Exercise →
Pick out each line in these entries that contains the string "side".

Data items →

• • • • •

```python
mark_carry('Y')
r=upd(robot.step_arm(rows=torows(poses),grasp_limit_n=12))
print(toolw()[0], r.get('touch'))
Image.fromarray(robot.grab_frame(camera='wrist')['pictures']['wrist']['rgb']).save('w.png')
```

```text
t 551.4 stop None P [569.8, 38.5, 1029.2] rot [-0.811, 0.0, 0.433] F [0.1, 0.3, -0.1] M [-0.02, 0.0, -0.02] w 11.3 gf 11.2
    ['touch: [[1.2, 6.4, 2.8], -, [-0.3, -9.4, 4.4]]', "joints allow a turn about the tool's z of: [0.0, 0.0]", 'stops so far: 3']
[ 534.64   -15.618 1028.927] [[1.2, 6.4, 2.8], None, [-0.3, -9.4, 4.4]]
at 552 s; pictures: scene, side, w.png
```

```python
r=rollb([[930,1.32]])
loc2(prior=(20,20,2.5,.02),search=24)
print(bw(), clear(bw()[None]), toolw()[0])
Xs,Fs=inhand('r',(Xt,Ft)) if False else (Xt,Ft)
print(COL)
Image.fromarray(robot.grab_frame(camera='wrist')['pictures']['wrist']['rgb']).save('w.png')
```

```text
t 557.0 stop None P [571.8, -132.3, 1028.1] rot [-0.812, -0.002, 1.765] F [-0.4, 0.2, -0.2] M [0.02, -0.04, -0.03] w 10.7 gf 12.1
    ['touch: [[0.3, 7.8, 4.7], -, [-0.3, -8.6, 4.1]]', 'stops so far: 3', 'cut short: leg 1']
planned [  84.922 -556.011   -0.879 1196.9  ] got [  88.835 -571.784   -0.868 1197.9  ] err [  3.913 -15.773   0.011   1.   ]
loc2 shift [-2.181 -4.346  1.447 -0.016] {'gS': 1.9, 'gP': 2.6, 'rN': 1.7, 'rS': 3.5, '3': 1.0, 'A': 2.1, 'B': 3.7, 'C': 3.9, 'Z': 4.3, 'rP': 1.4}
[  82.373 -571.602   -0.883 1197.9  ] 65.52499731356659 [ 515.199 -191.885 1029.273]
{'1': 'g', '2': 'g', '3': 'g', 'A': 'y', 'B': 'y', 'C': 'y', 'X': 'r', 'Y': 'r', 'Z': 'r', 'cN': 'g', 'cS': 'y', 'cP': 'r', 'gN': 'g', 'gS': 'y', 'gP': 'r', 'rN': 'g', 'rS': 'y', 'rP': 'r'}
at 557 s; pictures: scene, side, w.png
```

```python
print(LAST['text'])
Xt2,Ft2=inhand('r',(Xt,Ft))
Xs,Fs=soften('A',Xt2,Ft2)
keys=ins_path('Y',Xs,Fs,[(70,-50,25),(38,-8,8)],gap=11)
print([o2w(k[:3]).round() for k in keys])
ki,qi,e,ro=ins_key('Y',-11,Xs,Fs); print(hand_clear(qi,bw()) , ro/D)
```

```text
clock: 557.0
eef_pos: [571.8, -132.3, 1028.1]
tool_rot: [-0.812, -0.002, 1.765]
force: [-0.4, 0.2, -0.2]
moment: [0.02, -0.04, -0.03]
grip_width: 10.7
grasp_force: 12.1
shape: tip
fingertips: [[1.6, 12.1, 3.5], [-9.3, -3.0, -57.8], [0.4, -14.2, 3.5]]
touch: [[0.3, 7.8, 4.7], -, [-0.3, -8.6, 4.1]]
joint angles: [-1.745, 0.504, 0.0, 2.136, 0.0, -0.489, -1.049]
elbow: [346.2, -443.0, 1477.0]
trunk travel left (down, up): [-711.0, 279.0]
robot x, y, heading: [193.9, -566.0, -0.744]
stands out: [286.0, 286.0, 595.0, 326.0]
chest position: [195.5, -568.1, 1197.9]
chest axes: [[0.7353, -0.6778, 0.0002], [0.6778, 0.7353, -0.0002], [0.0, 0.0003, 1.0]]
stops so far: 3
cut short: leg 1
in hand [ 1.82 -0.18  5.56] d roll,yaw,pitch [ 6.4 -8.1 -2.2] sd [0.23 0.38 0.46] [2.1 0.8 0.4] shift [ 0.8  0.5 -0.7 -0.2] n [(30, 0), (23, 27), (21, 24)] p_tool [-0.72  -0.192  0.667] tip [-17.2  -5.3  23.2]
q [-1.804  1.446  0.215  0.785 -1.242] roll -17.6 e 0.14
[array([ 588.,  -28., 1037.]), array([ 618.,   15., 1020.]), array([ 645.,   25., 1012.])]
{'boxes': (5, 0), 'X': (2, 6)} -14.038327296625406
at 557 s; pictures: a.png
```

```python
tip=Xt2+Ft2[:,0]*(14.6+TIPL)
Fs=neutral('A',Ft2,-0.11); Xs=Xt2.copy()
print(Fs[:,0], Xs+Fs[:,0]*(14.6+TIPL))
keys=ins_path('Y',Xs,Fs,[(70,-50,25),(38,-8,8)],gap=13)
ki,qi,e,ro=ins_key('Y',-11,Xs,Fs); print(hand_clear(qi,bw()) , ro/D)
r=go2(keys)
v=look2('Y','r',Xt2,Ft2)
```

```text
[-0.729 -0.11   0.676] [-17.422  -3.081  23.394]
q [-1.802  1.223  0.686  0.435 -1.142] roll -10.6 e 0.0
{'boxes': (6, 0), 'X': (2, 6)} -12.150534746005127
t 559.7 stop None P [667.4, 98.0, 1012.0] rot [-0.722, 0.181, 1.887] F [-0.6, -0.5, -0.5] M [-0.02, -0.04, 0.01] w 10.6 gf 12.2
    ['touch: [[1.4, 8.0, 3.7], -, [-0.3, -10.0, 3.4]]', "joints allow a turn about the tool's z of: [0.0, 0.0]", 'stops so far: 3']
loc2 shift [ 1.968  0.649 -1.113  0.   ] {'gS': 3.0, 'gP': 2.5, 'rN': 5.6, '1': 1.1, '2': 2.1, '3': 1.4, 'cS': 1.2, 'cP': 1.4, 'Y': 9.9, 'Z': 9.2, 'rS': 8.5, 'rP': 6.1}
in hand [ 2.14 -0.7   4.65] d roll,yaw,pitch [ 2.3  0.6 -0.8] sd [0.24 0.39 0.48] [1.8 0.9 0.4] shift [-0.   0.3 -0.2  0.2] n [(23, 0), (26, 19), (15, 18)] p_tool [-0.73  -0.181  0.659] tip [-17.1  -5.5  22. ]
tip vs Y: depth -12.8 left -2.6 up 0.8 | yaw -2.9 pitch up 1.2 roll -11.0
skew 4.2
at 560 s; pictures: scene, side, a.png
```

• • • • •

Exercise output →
at 552 s; pictures: scene, side, w.png
at 557 s; pictures: scene, side, w.png
at 560 s; pictures: scene, side, a.png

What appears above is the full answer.